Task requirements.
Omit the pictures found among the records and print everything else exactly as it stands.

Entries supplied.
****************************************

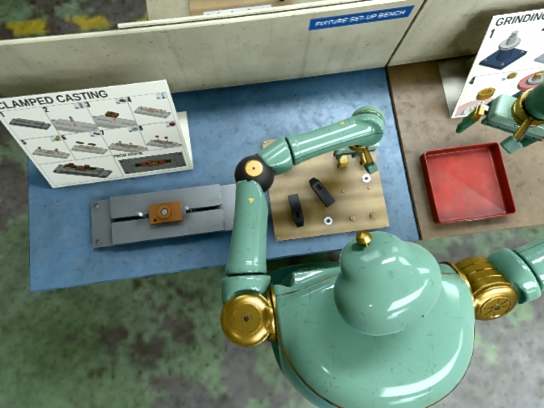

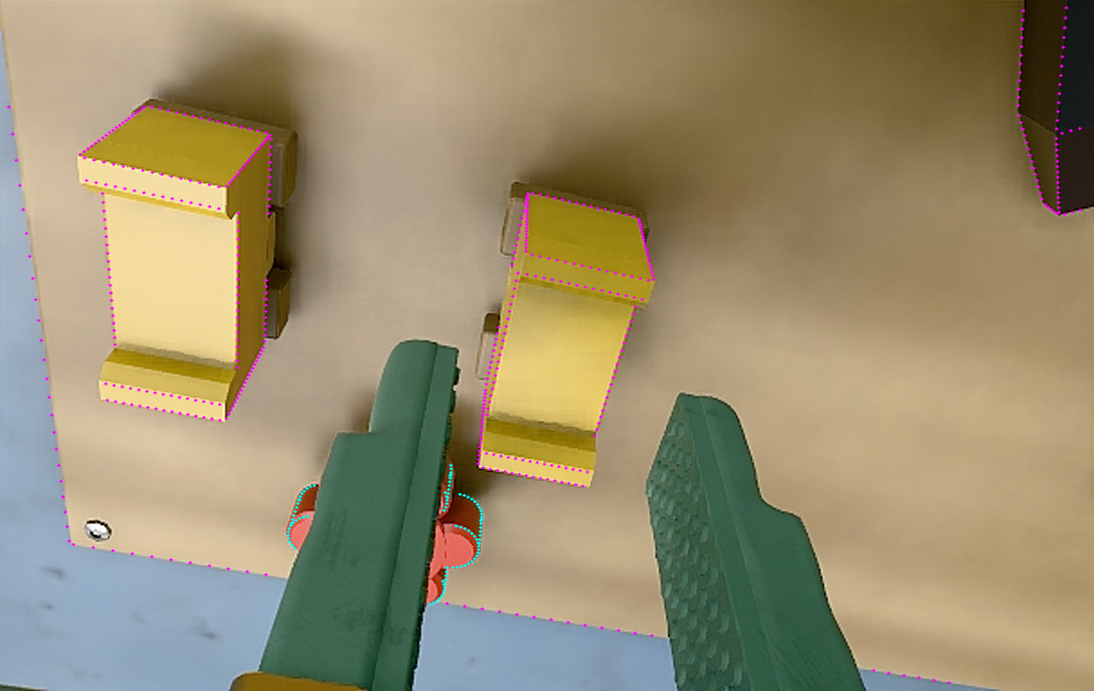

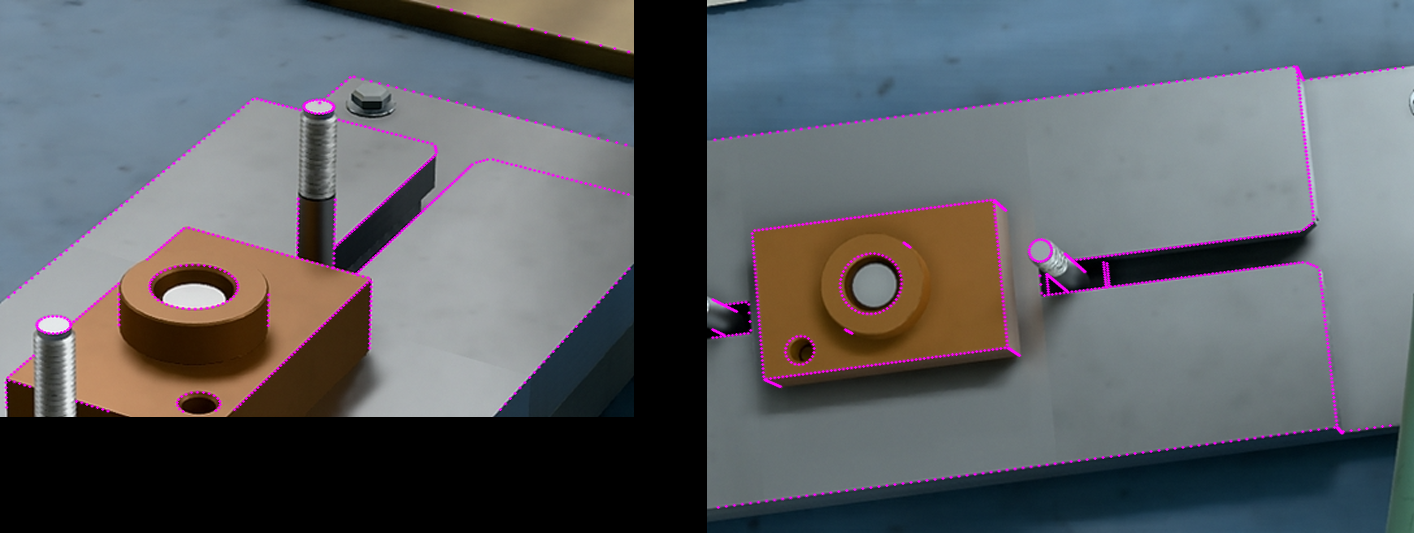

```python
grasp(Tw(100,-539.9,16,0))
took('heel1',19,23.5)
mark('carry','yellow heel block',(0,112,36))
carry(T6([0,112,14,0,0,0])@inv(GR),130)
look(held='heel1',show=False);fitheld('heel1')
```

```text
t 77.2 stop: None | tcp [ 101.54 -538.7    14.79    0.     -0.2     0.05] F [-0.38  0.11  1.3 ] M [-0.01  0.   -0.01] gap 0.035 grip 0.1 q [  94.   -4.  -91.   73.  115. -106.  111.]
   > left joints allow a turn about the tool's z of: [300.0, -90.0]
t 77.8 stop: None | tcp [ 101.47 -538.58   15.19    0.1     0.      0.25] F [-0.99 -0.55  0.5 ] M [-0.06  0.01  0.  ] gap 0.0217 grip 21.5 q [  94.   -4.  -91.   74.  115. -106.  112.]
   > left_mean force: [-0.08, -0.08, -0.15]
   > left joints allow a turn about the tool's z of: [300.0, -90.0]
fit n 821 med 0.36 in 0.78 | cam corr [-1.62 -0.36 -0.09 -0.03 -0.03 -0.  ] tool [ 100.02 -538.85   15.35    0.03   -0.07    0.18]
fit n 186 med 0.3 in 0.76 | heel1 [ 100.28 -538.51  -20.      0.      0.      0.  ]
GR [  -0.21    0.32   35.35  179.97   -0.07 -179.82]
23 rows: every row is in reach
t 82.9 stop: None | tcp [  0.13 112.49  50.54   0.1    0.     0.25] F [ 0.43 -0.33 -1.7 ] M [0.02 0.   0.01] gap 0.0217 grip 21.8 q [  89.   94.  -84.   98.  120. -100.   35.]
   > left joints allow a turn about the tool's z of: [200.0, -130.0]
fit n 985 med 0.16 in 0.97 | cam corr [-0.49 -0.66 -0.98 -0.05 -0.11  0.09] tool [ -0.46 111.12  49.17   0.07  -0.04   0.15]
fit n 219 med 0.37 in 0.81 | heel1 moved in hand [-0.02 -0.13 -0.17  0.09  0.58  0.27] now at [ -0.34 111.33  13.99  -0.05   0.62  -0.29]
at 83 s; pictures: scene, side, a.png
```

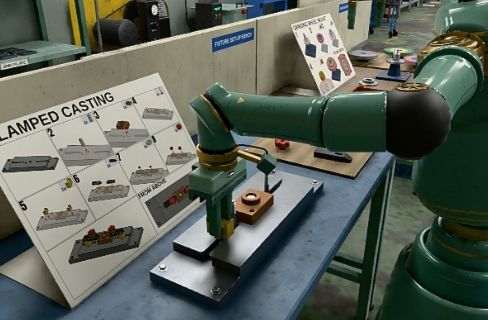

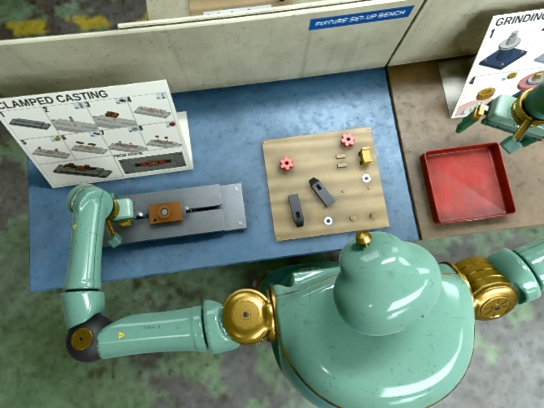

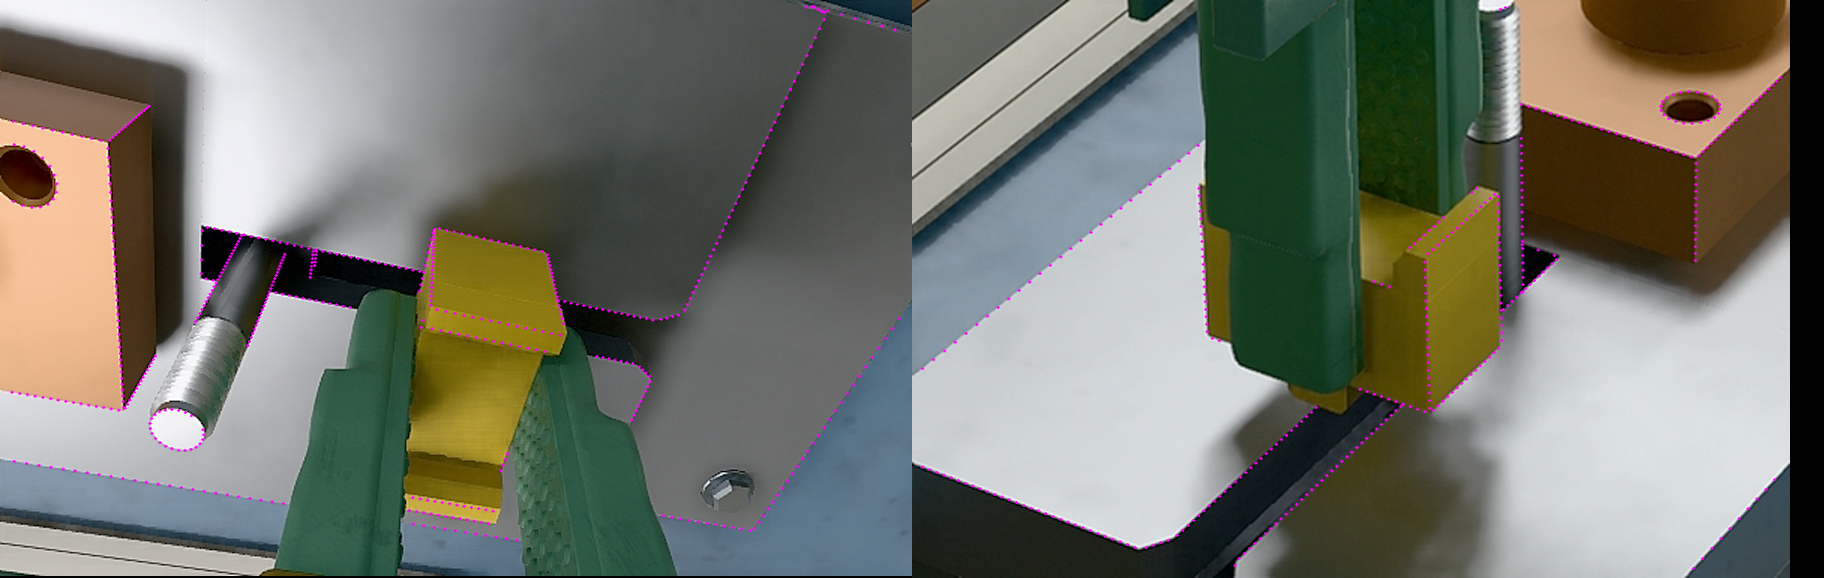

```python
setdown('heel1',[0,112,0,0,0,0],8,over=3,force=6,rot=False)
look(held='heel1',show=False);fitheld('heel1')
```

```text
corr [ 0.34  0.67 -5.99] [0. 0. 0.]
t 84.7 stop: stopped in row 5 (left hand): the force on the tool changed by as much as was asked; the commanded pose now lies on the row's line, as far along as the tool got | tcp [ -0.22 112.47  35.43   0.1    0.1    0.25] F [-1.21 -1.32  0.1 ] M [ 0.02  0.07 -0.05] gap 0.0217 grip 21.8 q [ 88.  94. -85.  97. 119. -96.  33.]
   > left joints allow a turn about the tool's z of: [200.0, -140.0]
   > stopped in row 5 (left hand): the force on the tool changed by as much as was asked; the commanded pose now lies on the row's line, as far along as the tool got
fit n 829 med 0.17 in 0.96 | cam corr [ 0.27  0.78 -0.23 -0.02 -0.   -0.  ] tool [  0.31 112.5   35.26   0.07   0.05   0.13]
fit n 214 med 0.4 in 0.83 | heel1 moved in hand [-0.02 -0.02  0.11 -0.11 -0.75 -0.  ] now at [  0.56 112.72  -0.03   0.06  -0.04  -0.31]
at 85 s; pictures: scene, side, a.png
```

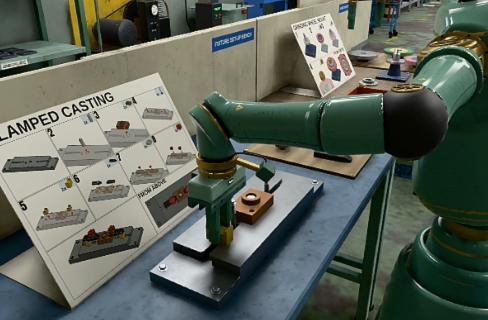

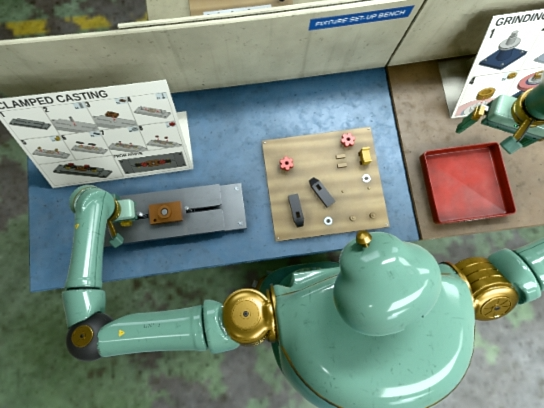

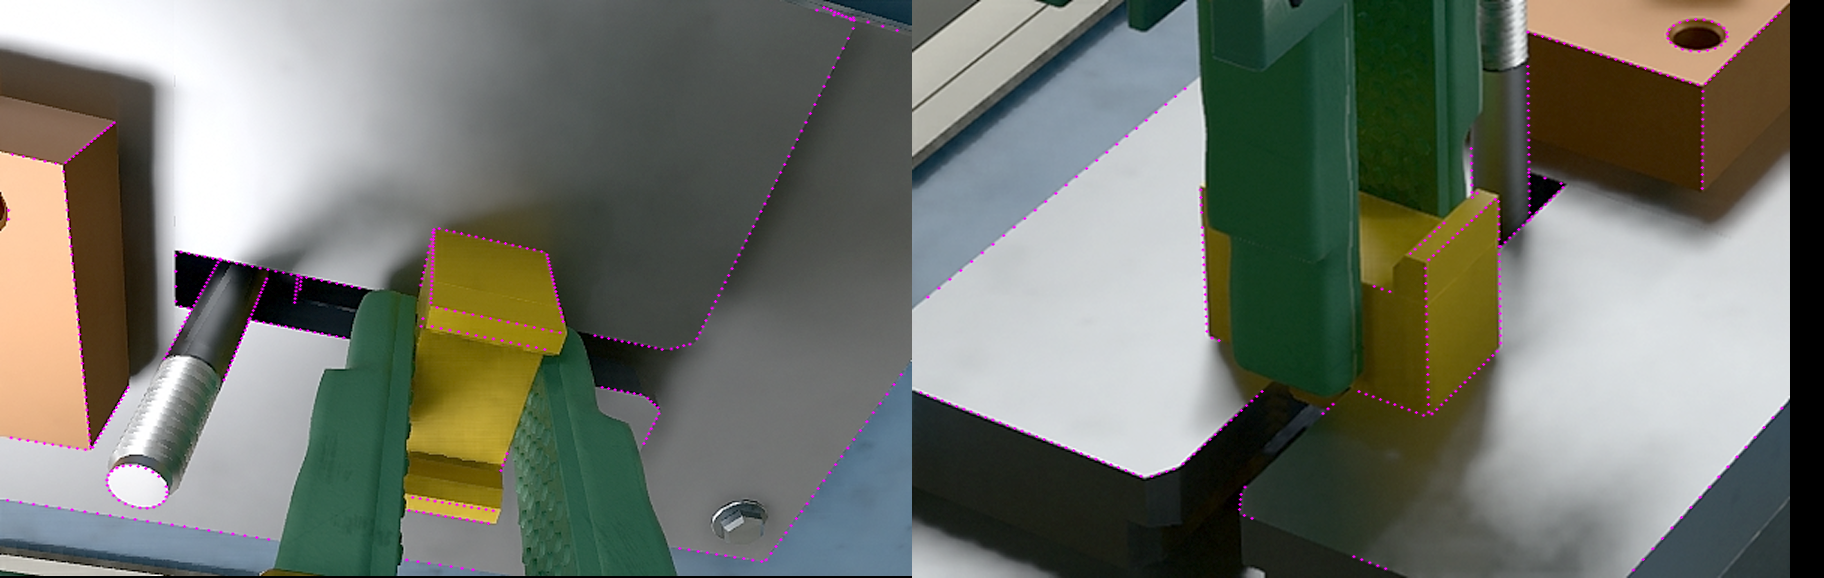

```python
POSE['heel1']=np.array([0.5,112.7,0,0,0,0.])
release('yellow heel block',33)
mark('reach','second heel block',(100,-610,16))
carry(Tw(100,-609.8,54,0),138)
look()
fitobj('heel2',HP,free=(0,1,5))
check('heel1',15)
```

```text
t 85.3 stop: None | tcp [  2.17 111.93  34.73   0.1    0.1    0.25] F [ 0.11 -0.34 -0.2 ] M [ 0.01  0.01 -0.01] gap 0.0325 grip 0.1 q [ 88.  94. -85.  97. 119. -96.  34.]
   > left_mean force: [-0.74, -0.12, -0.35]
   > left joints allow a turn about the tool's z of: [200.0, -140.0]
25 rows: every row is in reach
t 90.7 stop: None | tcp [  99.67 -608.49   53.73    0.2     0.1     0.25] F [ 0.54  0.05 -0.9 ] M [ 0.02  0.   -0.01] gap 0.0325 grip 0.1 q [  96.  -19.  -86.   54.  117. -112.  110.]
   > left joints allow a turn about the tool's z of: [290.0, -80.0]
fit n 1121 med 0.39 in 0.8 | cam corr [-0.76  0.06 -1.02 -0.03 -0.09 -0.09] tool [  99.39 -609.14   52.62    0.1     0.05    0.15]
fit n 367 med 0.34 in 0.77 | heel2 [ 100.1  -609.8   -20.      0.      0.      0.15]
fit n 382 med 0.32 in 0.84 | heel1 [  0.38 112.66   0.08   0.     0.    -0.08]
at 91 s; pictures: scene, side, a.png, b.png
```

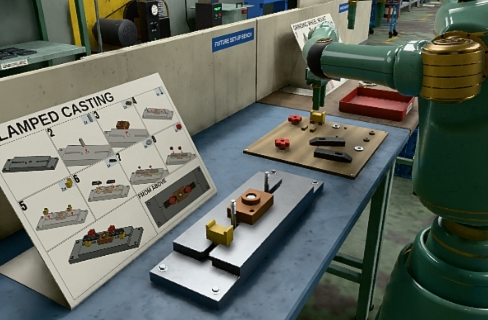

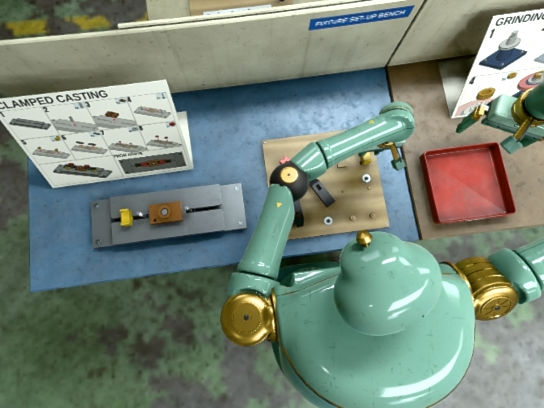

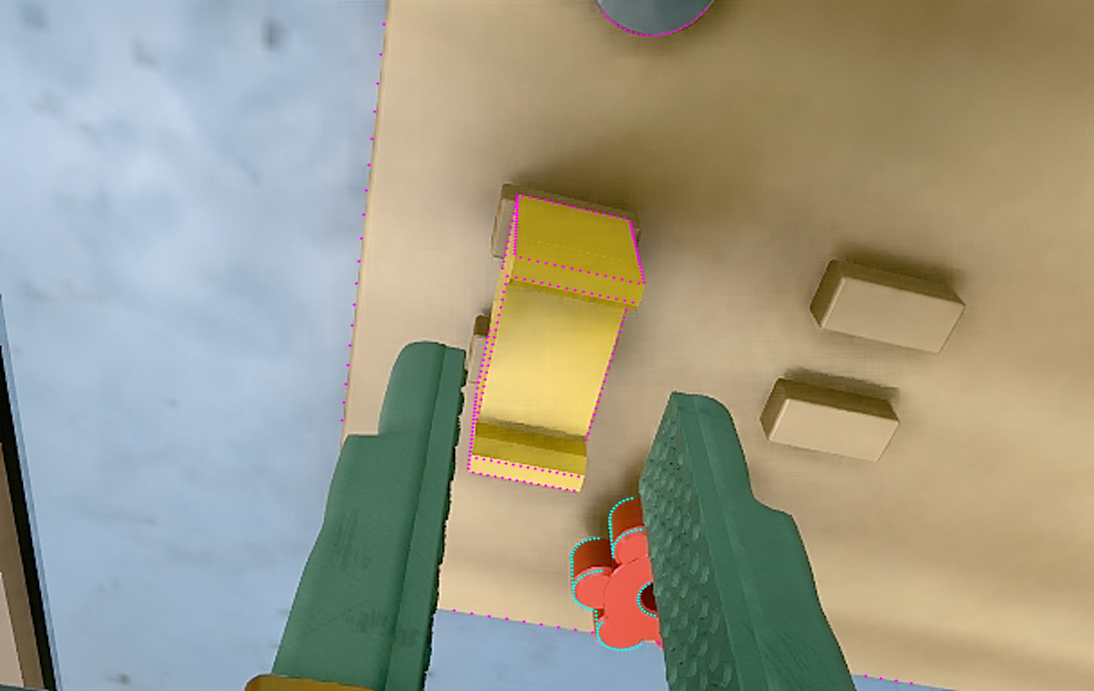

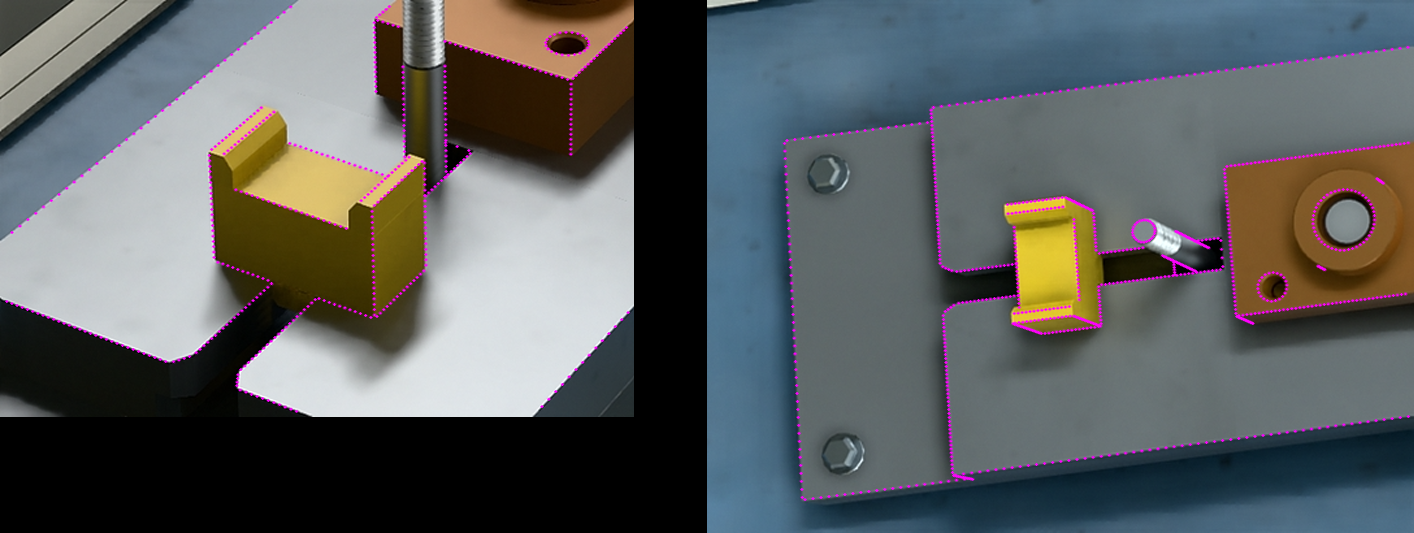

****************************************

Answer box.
```python
grasp(Tw(100,-539.9,16,0))
took('heel1',19,23.5)
mark('carry','yellow heel block',(0,112,36))
carry(T6([0,112,14,0,0,0])@inv(GR),130)
look(held='heel1',show=False);fitheld('heel1')
```

```text
t 77.2 stop: None | tcp [ 101.54 -538.7    14.79    0.     -0.2     0.05] F [-0.38  0.11  1.3 ] M [-0.01  0.   -0.01] gap 0.035 grip 0.1 q [  94.   -4.  -91.   73.  115. -106.  111.]
   > left joints allow a turn about the tool's z of: [300.0, -90.0]
t 77.8 stop: None | tcp [ 101.47 -538.58   15.19    0.1     0.      0.25] F [-0.99 -0.55  0.5 ] M [-0.06  0.01  0.  ] gap 0.0217 grip 21.5 q [  94.   -4.  -91.   74.  115. -106.  112.]
   > left_mean force: [-0.08, -0.08, -0.15]
   > left joints allow a turn about the tool's z of: [300.0, -90.0]
fit n 821 med 0.36 in 0.78 | cam corr [-1.62 -0.36 -0.09 -0.03 -0.03 -0.  ] tool [ 100.02 -538.85   15.35    0.03   -0.07    0.18]
fit n 186 med 0.3 in 0.76 | heel1 [ 100.28 -538.51  -20.      0.      0.      0.  ]
GR [  -0.21    0.32   35.35  179.97   -0.07 -179.82]
23 rows: every row is in reach
t 82.9 stop: None | tcp [  0.13 112.49  50.54   0.1    0.     0.25] F [ 0.43 -0.33 -1.7 ] M [0.02 0.   0.01] gap 0.0217 grip 21.8 q [  89.   94.  -84.   98.  120. -100.   35.]
   > left joints allow a turn about the tool's z of: [200.0, -130.0]
fit n 985 med 0.16 in 0.97 | cam corr [-0.49 -0.66 -0.98 -0.05 -0.11  0.09] tool [ -0.46 111.12  49.17   0.07  -0.04   0.15]
fit n 219 med 0.37 in 0.81 | heel1 moved in hand [-0.02 -0.13 -0.17  0.09  0.58  0.27] now at [ -0.34 111.33  13.99  -0.05   0.62  -0.29]
at 83 s; pictures: scene, side, a.png
```




```python
setdown('heel1',[0,112,0,0,0,0],8,over=3,force=6,rot=False)
look(held='heel1',show=False);fitheld('heel1')
```

```text
corr [ 0.34  0.67 -5.99] [0. 0. 0.]
t 84.7 stop: stopped in row 5 (left hand): the force on the tool changed by as much as was asked; the commanded pose now lies on the row's line, as far along as the tool got | tcp [ -0.22 112.47  35.43   0.1    0.1    0.25] F [-1.21 -1.32  0.1 ] M [ 0.02  0.07 -0.05] gap 0.0217 grip 21.8 q [ 88.  94. -85.  97. 119. -96.  33.]
   > left joints allow a turn about the tool's z of: [200.0, -140.0]
   > stopped in row 5 (left hand): the force on the tool changed by as much as was asked; the commanded pose now lies on the row's line, as far along as the tool got
fit n 829 med 0.17 in 0.96 | cam corr [ 0.27  0.78 -0.23 -0.02 -0.   -0.  ] tool [  0.31 112.5   35.26   0.07   0.05   0.13]
fit n 214 med 0.4 in 0.83 | heel1 moved in hand [-0.02 -0.02  0.11 -0.11 -0.75 -0.  ] now at [  0.56 112.72  -0.03   0.06  -0.04  -0.31]
at 85 s; pictures: scene, side, a.png
```




```python
POSE['heel1']=np.array([0.5,112.7,0,0,0,0.])
release('yellow heel block',33)
mark('reach','second heel block',(100,-610,16))
carry(Tw(100,-609.8,54,0),138)
look()
fitobj('heel2',HP,free=(0,1,5))
check('heel1',15)
```

```text
t 85.3 stop: None | tcp [  2.17 111.93  34.73   0.1    0.1    0.25] F [ 0.11 -0.34 -0.2 ] M [ 0.01  0.01 -0.01] gap 0.0325 grip 0.1 q [ 88.  94. -85.  97. 119. -96.  34.]
   > left_mean force: [-0.74, -0.12, -0.35]
   > left joints allow a turn about the tool's z of: [200.0, -140.0]
25 rows: every row is in reach
t 90.7 stop: None | tcp [  99.67 -608.49   53.73    0.2     0.1     0.25] F [ 0.54  0.05 -0.9 ] M [ 0.02  0.   -0.01] gap 0.0325 grip 0.1 q [  96.  -19.  -86.   54.  117. -112.  110.]
   > left joints allow a turn about the tool's z of: [290.0, -80.0]
fit n 1121 med 0.39 in 0.8 | cam corr [-0.76  0.06 -1.02 -0.03 -0.09 -0.09] tool [  99.39 -609.14   52.62    0.1     0.05    0.15]
fit n 367 med 0.34 in 0.77 | heel2 [ 100.1  -609.8   -20.      0.      0.      0.15]
fit n 382 med 0.32 in 0.84 | heel1 [  0.38 112.66   0.08   0.     0.    -0.08]
at 91 s; pictures: scene, side, a.png, b.png
```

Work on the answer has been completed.